Being uninsured is definitely a huge problem, but having insurance doesn't always help as much as one would hope. My family has what you might call "good" insurance--decent coverage for a "reasonable" premium each month. The problem is, getting the insurance company to pay their share is like pulling teeth. My daughter has a medical condition that requires yearly tests and specialist visits--all supposedly covered by our insurance. Yet every year, we have to fill out tons of forms, write several appeal letters, call and complain to some higher-up in the insurance company, and then maybe--just maybe-- they'll cough up their share of the bill.

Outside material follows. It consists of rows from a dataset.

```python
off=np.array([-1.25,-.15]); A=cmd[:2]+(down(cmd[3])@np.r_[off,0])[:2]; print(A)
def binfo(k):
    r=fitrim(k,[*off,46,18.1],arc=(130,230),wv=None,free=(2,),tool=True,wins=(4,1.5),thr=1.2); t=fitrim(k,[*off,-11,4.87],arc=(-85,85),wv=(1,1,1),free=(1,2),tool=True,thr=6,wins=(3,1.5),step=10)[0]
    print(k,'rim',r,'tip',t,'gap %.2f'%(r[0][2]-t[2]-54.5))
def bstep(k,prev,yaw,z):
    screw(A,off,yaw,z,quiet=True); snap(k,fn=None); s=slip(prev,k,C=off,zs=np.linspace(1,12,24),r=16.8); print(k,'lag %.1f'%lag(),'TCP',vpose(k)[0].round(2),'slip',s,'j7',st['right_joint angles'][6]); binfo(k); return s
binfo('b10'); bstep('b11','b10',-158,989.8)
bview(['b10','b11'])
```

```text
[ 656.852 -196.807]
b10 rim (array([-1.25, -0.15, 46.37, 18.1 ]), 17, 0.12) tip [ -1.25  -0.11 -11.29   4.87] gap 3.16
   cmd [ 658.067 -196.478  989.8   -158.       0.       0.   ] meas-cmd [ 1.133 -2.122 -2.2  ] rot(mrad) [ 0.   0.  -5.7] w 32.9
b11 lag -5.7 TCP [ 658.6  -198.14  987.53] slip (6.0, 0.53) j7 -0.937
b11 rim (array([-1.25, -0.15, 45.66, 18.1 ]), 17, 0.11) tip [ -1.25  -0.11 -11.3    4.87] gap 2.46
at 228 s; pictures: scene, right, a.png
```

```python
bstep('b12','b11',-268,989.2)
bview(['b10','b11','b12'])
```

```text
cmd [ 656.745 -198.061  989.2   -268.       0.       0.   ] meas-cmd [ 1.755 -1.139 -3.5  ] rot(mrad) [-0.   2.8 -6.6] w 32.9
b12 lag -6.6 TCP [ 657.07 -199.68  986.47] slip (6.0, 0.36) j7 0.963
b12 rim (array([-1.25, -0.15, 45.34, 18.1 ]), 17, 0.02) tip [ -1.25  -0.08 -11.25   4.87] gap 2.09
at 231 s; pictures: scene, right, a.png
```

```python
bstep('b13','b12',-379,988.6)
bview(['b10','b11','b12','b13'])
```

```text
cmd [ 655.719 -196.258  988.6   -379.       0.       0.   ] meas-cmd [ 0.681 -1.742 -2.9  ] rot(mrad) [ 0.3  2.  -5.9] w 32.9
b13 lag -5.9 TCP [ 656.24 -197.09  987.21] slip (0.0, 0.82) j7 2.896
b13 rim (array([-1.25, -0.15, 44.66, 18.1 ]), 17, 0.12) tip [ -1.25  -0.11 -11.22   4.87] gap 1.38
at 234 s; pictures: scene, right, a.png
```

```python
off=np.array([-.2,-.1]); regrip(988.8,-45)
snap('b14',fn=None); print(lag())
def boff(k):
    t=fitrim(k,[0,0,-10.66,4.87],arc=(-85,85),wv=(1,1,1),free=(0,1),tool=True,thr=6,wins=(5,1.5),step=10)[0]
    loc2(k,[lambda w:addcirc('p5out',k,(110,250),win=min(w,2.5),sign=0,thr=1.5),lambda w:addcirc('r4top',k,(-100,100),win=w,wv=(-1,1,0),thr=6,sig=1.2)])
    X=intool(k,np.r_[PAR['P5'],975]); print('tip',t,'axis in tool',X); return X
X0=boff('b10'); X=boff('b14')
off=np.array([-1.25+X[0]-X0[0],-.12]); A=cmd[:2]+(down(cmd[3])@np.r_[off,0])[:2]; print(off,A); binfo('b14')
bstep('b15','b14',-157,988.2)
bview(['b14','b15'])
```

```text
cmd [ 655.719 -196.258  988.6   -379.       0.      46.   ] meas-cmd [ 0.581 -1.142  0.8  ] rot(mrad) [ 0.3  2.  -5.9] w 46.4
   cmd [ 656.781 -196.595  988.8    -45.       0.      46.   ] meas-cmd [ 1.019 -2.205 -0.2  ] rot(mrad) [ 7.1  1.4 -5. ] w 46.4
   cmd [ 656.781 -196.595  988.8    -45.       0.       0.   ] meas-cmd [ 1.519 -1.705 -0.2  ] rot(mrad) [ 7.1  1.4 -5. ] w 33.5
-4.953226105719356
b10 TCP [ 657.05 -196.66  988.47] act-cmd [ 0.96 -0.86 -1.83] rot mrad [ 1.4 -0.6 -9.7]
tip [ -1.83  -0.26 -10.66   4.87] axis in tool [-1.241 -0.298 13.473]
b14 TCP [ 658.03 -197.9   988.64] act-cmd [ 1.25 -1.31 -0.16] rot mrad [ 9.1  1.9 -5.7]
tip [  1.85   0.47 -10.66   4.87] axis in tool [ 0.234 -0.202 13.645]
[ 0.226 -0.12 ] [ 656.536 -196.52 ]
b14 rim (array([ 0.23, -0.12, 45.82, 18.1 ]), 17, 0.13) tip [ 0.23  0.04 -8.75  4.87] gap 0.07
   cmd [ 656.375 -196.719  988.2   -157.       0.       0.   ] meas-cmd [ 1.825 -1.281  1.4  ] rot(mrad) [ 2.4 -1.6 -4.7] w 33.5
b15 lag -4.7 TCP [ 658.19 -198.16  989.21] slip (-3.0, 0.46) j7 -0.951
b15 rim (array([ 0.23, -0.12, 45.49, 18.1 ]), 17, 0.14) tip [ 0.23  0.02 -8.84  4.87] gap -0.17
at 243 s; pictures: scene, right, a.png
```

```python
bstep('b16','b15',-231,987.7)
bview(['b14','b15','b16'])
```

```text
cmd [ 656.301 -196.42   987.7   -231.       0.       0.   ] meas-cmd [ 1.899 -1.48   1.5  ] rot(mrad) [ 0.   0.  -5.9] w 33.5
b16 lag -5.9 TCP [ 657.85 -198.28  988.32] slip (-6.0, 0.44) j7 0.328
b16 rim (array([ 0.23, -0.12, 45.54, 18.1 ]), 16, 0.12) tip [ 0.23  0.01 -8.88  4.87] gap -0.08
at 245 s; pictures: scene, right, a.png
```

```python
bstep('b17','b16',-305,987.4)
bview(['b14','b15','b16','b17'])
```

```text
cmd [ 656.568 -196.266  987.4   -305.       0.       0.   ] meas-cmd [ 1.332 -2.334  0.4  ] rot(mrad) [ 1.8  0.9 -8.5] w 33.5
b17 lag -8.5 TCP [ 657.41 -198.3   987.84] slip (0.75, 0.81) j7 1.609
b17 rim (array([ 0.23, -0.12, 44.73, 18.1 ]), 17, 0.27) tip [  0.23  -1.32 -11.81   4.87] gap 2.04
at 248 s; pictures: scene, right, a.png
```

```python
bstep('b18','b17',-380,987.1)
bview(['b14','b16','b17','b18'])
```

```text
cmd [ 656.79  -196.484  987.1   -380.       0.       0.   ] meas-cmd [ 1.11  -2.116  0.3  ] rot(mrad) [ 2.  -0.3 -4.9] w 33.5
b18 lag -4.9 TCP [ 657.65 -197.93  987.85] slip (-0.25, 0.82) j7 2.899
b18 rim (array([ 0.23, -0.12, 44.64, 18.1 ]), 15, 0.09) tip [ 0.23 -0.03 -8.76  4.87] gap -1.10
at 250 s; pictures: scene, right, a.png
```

Of course, it's six or seven months after the fact, and the medical bills have already started accumulating interest. We switched to another insurance company, thinking it would solve the problems... but lo and behold, the new plan was owned by the same parent company. Hmm. Increased competition would be a very good thing.
~Elisia
"IF THE LAWYERS CAN'T GET 30%, THEY WON'T BE AS INTERESTED" = REPLY
Twila's idea about limiting lawsuits to improve health care is at least somewhat flawed, especially as applied to the state of Nebraska. Recovery in Nebraska is already limited. Plaintiffs cannot recover punitive damages in this state, and this decreases health care costs at least to some extent. Perhaps other states should follow suit and eliminate punitive damages.
In addition, it would not be just to place severe limitations on the amount a plaintiff can recover in a lawsuit related to a bodily injury. When a plaintiff wins a lawsuit where he has received a bodily injury, the goal of awarding the (non-punitive) damages is to make the plaintiff whole -- this means to restore the plaintiff to the position he was in before the accident. If you limit the damages to a great extent, then there would be no justice. If you want to blame someone for damages being too high, blame the jurors. (And ironically, these jurors are also suffering from the effects high health care costs).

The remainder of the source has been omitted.